JAKARTA - Plt. Deputi Bidang Fasilitas Riset and Inovasi BRIN, Agus Haryono, menjelaskan kebijakan fasilitasi riset untuk riset-riset bertema kebijakan (policy research), serta proses kelaikan etik dan fasilitas pendanaan untuk riset-riset tersebut sudah diatur sedemikian rupa.
“Sebagai funding agency, deputi kami memberikan pendanaan untuk kegiatan riset dan inovasi. Ada tiga tingkatan fasilitas riset dan inovasi, dimulai dari pengembangan kompetensi Sumber Daya Manusia (SDM), skema kompetisi, dan skema yang mendekati ke implementasi atau komersialisasi. Semuanya kita dorong untuk banyak berkolaborasi dengan banyak pihak,” kata Agus dalam webinar bertema “Iklim Riset dan Produksi Pengetahuan di Masa Depan”.

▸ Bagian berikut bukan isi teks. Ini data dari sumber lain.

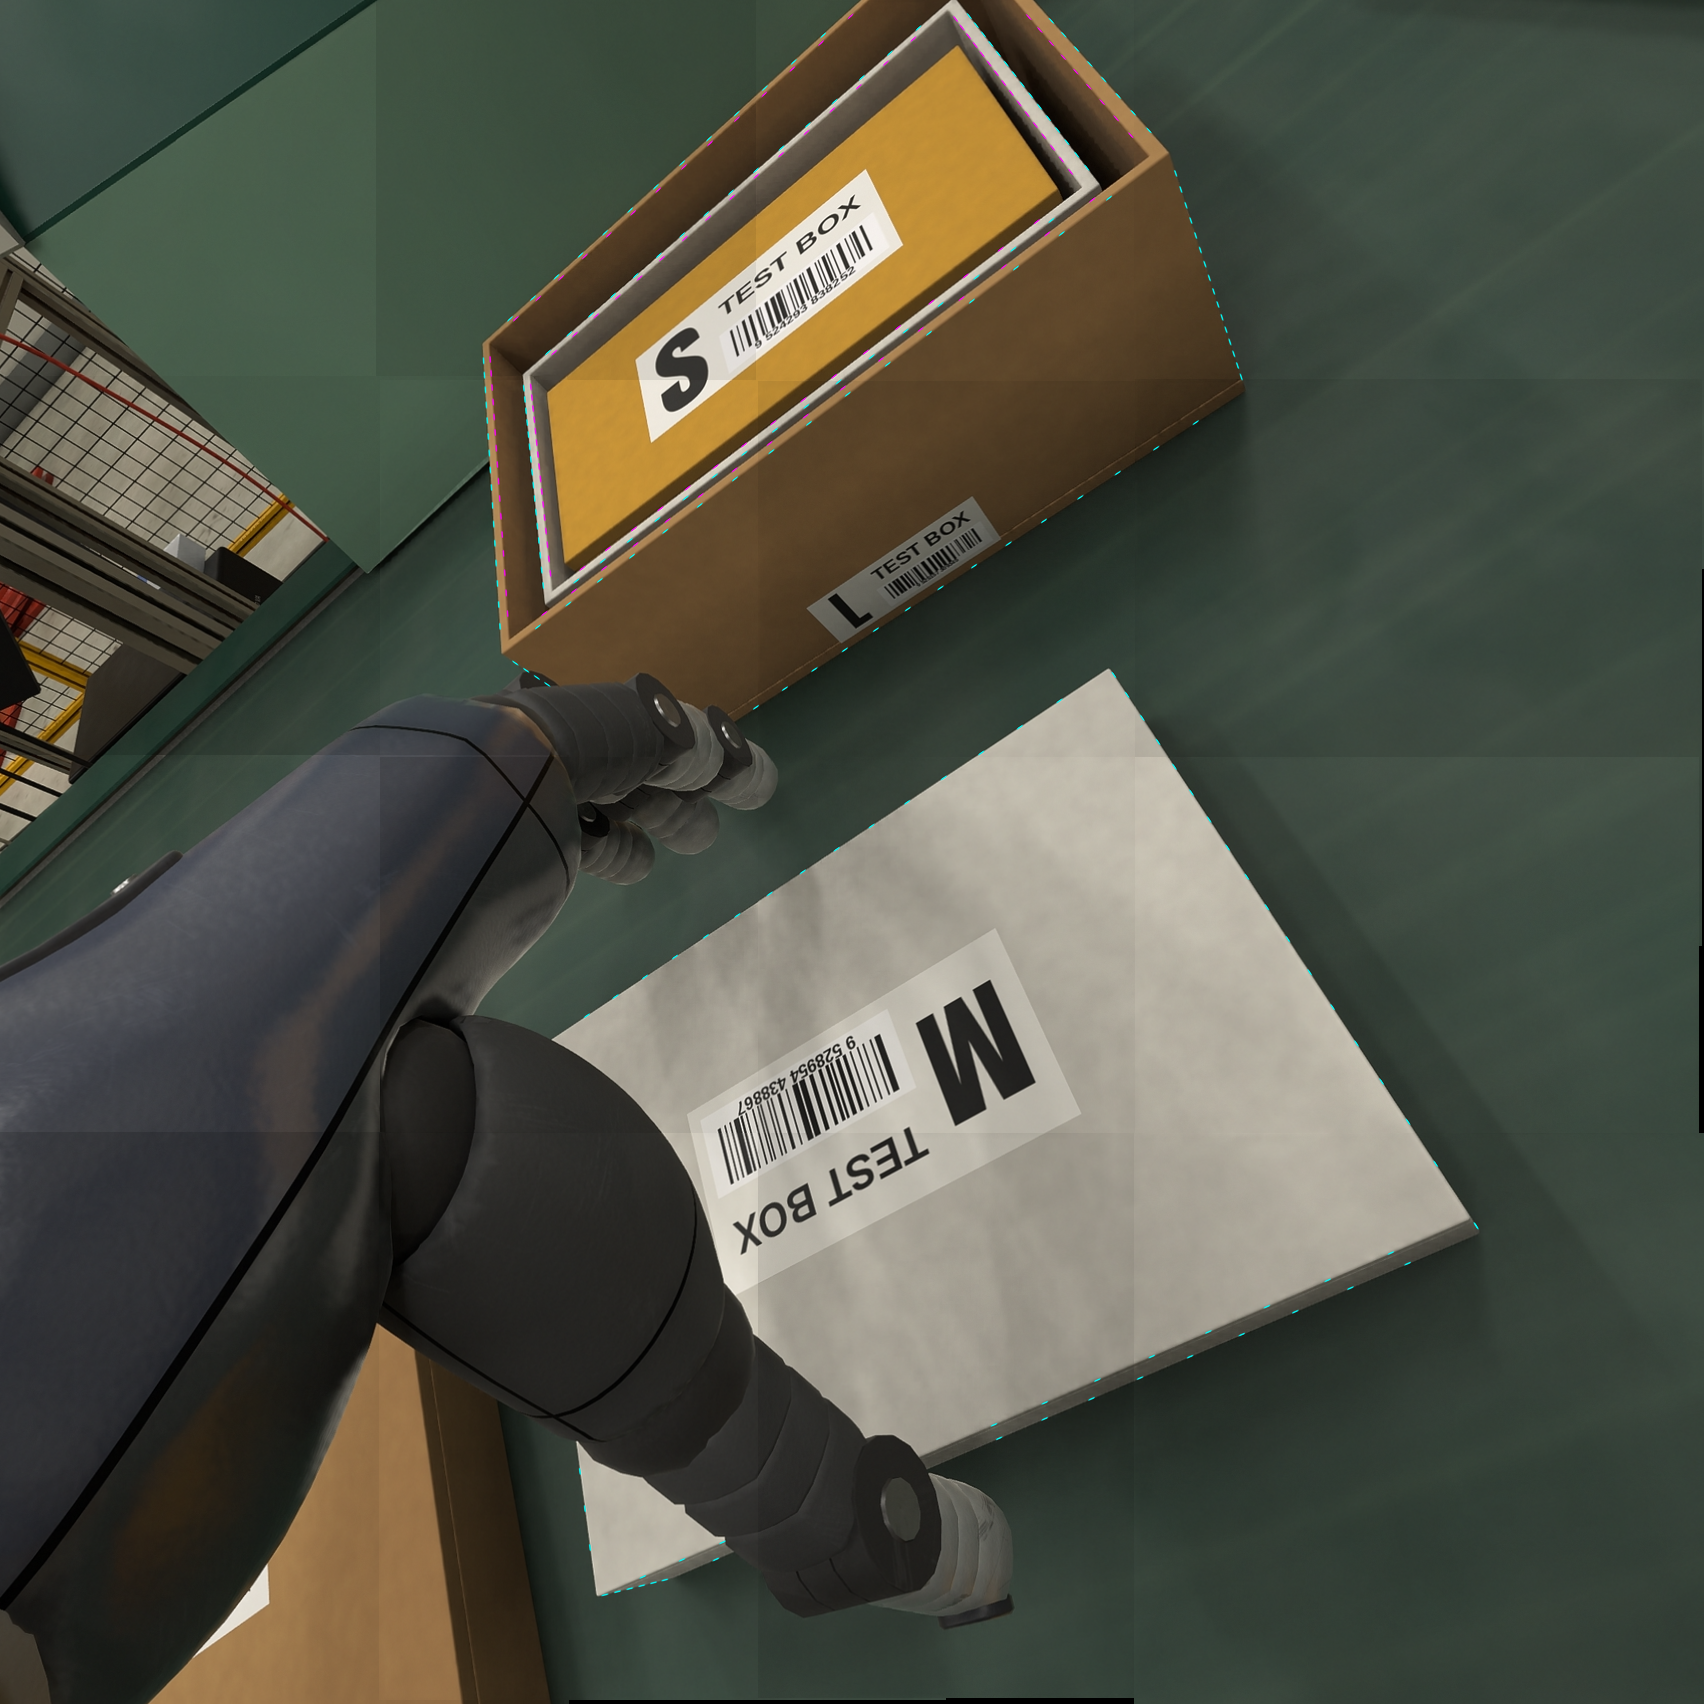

Ia menjelaskan, saat ini ada delapan jenis skema fasilitasi riset dan akan terus bertambah. Sementara itu, BRIN telah mengembangkan regulasi turunan, meskipun masih berbentuk peraturan BRIN, terkait klirens etik yang didalamnya termasuk mengenai izin peneliti asing.
“Kami berharap aturan-aturan yang sedang kami buat tidak menyulitkan bagi periset karena kami yakin kita membutuhkan kolaborasi sebesar-besarnya dengan berbagai pihak.” imbuh Agus.
Lebih lanjut, Direktur Pendidikan Tinggi dan IPTEK, Kementerian Perencanaan Pembangunan Nasional/Bappenas, Tatang Muttaqin, menyampaikan tentang proses teknokratis dalam mengonsolidasikan kebijakan berbasis bukti.
“Dari riset kebijakan, secara regulasi ada irisan antara UU Sistem Perencanaan Pembangunan Nasional dengan Sisnas IPTEK, Bappenas mengonsolidasikan dan BRIN melakukan kajian dan menyampaikan rekomendasi. Dalam dua proses tersebut yang dikenal dengan proses teknokratis agar kebijakan berbasis bukti dapat dikonsolidasikan, titik temu ini yang kita cari dan akan menjadi sebuah tradisi untuk menghasilkan policy terbaik untuk berkontribusi pada peningkatan ekonomi.” kata Tatang.